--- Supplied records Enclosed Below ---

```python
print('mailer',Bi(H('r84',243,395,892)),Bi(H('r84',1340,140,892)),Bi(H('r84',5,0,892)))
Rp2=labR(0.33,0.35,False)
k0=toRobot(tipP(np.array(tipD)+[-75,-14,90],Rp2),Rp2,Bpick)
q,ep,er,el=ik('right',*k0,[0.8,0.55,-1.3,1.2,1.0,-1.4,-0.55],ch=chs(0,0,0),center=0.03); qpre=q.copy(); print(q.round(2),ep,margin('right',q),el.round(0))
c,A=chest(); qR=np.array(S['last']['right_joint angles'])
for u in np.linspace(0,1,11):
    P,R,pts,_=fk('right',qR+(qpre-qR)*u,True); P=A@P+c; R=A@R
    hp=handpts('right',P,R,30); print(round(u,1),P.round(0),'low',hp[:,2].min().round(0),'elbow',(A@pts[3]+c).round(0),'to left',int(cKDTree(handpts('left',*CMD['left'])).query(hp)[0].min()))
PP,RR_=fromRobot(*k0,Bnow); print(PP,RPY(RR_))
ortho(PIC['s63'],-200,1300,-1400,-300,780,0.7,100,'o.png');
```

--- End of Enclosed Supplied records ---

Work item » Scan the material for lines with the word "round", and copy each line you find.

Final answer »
q,ep,er,el=ik('right',*k0,[0.8,0.55,-1.3,1.2,1.0,-1.4,-0.55],ch=chs(0,0,0),center=0.03); qpre=q.copy(); print(q.round(2),ep,margin('right',q),el.round(0))
    hp=handpts('right',P,R,30); print(round(u,1),P.round(0),'low',hp[:,2].min().round(0),'elbow',(A@pts[3]+c).round(0),'to left',int(cKDTree(handpts('left',*CMD['left'])).query(hp)[0].min()))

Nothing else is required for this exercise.